Flack's driving had improved. She liked to think that her once growling 'drive nice!' as he cornered rather too quickly, had sunk in. That or he was getting old. She looked over as he palmed the wheel round several turns and gave their location over the radio at the same time. Angell's death still clung to the lines on his face.
It made her wonder what she'd looked like to those who knew better after Frankie. Once the obvious scars had healed. When she was left with only her private demons, the bile in her throat at the sight of her own bathtub, a lifelong womanly ritual now ruined. She showers now, and it took her a long time to do so without the door open, and her gun on the edge of the sink. Longer than she'd say.
Flack's demons were different. She was smart enough to know that she couldn't help him simply by being someone else to whom a bad thing had happened. She wouldn't belittle him like this. He was beset by helplessness and, she suspected, somewhat stripped of himself by having been unable to save her. What he did the job for every day for years, and he couldn't protect her. He was smart enough to know this wasn't his fault, but that truth was probably weak in the small hours of the months of empty nights that had passed since her death.

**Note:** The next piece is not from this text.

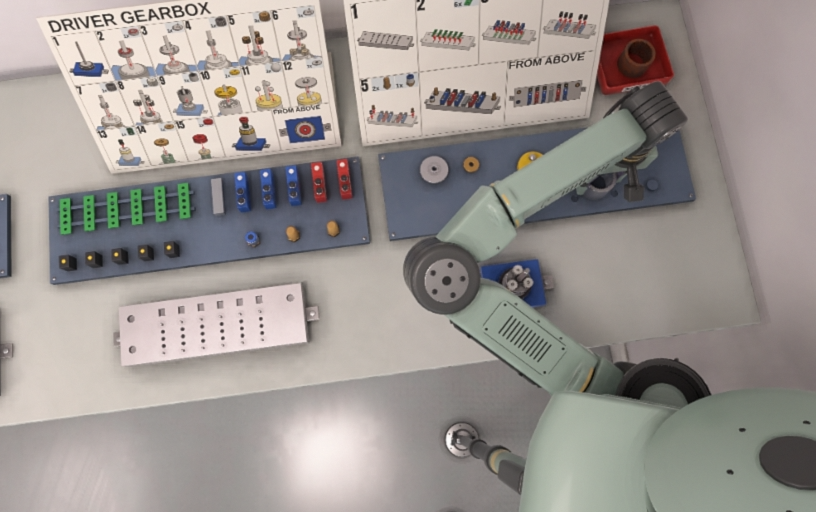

Stella looked over at his profile as he peered over a line of traffic, his finger dancing over the switch for the bluesandreds. She wondered if he thought Angell was the one. He pulled out of the line of cars, flicking the switch at the same time, and the surging motion left Stella's stomach behind for a second. He glanced over, waiting for a reprimand, but she was with him, her arm along the window of the car, not white knuckled but cool. No matter how many years on the job, there was still something about screaming down a crowded street in a police car that set her nerves on fire. Flack was focused on the road, weaving in and out. Stella leaned into the back for their vests, just in case. Some things never got old.

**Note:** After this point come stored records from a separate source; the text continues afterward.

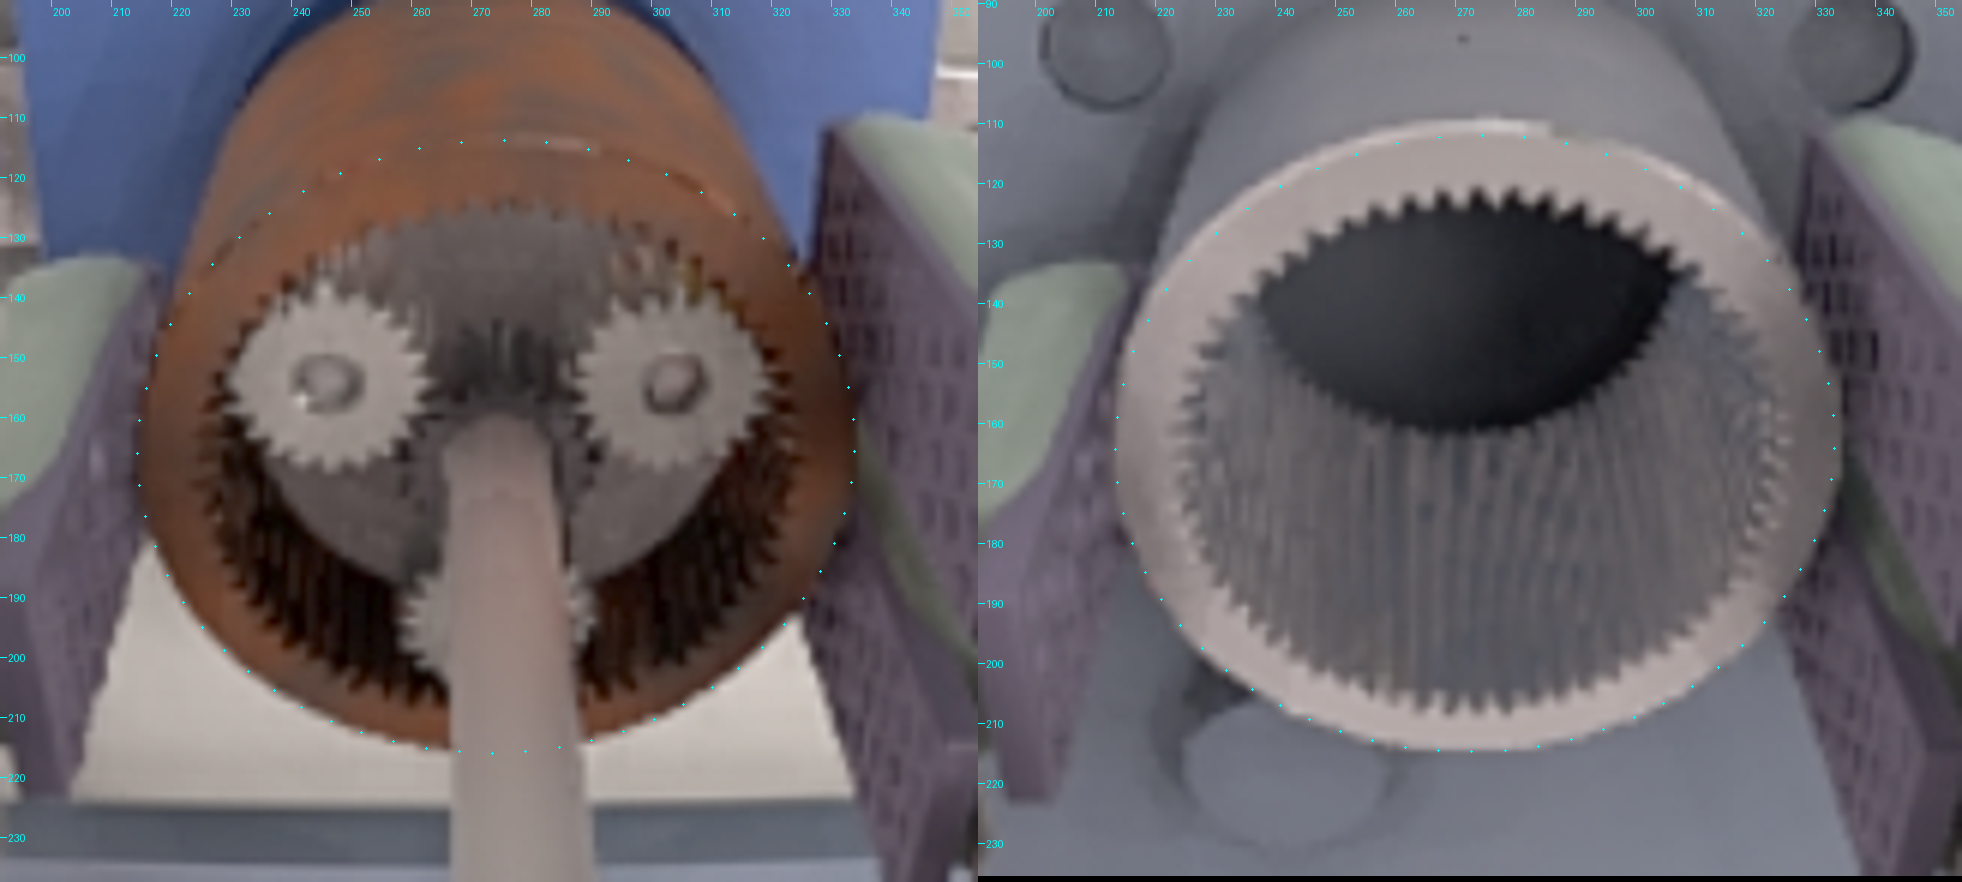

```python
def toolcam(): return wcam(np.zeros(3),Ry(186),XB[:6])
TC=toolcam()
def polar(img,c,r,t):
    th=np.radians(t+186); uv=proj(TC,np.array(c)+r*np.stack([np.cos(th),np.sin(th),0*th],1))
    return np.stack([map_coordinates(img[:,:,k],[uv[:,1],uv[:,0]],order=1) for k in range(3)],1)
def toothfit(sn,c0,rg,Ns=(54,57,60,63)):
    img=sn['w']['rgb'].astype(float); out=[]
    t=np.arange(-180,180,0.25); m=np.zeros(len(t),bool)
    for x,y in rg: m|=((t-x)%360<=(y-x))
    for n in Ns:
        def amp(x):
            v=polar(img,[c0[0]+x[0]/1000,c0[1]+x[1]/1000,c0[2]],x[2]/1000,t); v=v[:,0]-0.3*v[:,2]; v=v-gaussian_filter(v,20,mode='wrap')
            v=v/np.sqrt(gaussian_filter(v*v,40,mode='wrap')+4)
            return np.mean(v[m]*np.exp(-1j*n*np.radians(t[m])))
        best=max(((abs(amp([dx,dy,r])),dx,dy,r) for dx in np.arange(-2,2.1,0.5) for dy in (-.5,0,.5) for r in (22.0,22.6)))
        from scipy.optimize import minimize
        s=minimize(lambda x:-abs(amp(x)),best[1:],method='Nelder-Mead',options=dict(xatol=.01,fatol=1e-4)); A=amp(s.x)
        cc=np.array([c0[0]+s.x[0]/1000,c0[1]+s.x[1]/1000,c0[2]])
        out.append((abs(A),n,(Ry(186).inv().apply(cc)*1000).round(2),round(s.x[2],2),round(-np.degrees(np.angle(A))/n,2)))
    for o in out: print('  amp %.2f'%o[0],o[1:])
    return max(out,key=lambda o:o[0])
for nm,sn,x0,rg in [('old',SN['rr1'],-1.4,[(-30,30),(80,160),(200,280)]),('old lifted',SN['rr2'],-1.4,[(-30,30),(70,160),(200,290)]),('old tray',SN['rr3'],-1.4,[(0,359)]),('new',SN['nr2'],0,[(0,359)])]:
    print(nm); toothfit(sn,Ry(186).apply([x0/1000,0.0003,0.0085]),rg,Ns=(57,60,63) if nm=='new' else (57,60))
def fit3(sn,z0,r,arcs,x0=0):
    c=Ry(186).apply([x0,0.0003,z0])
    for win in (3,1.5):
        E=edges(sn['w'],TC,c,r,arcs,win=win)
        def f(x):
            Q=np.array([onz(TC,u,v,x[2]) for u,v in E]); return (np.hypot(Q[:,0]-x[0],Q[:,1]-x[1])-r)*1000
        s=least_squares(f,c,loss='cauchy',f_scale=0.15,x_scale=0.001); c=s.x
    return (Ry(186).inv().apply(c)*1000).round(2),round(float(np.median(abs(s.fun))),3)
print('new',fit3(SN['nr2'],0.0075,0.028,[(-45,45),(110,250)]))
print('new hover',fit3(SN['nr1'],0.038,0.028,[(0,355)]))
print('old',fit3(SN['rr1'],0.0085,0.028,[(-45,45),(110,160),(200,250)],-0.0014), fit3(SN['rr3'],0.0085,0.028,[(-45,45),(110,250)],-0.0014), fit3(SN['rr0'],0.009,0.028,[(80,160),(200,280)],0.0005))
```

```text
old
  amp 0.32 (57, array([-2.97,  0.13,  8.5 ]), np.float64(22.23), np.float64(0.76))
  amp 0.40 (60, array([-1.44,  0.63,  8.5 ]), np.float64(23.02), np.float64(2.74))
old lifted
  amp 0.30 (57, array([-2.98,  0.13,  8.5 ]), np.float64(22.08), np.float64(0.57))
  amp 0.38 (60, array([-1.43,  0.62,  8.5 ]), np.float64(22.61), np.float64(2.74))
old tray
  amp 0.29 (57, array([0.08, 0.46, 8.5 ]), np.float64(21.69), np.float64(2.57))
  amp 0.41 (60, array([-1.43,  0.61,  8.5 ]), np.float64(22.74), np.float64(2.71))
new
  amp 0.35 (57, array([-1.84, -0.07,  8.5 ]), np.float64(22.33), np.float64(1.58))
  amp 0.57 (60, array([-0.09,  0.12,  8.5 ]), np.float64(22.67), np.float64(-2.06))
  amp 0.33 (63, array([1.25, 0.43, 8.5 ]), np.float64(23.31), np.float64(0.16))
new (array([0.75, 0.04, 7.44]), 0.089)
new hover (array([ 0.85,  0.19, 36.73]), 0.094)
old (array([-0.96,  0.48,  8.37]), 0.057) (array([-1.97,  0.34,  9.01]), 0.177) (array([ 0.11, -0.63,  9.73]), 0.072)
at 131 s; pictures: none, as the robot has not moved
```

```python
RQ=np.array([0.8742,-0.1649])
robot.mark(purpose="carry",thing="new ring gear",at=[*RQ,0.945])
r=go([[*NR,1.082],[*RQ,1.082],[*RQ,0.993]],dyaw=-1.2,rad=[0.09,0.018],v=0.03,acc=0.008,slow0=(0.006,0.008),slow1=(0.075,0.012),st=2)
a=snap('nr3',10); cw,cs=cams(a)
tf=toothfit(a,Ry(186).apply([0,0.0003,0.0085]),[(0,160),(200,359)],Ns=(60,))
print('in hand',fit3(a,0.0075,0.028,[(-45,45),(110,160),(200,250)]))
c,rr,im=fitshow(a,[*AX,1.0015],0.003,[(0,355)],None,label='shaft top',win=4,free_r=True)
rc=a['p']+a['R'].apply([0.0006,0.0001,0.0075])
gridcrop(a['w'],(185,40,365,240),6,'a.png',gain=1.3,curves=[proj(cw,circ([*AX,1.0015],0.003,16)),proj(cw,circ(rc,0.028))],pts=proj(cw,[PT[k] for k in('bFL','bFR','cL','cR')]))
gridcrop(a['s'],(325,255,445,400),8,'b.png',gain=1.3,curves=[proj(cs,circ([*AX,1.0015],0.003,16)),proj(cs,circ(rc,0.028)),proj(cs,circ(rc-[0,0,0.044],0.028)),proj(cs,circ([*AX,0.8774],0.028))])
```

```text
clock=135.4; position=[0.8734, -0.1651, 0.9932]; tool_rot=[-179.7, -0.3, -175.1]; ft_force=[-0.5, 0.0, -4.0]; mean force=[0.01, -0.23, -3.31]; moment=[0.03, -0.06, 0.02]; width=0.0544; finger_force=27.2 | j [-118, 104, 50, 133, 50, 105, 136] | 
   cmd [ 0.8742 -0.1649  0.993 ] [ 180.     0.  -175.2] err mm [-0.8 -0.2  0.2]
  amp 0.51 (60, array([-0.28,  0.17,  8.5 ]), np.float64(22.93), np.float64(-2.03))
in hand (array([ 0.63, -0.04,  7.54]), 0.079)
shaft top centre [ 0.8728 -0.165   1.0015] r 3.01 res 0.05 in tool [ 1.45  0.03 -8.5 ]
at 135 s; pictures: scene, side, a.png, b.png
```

They tore past the building where Angell had been shot. Flack looked, and Stella followed his gaze, before they were back in the chase, focused on the road ahead.
"Almost a year," he said, and it took her a moment to work out what he meant.
They had gotten their man. Stella, gun raised, fingers curling and uncurling around the butt, waited, counting silently, mouthing two, three, four. Flack, opposite, eyes trained on her, nodded on four, and swung around the door jamb, popping it off its hinges with one shoulder. Stella crashed in, the chaos of identifying themselves and scanning the room and cops streaming past her from behind, guns out, causing her heart to race out of her chest. The guy was in bed, at four in the afternoon, his hair stuck straight up in a shock of fuzz as he was hauled up by officers.
Flack tucked his gun away as the guy was led down to the cop cars below. His chest rose and fell quicker than usual, mirroring the quickening beneath her own vest. We are the job. He nodded to her, circled his shoulder a couple of times and broke a small smile.
"Tell me there's beer at the end of this day," he said, and she smiled, and they followed the officers down the hall to the stairwell, leaving behind them the splintered door, shoved back in the space where it used to hang.
Stella listened to her own footsteps back out on the street. She was haunted a little by the fact that she had walked Angell into danger more than once in the months leading up to her death. In harm's way, asking more of her than the job did, and Angell had gone willingly. Seeing Flack's face the day she died, would she have done that if she'd known? Things had been so precarious, and she had been cluelessly adding to the likelihood that something would go wrong. She tried not to think about the fact that she'd done that before, letting Frankie into her life, not getting the force involved even once he'd started to get weird. She hadn't seen it as a risk at the time, not until It was too late. She tried not to think about Flack, and how he must feel. She tried not to think about the reasons for his not telling her. She tried not to think about the honest truth - that she might not have wanted to know.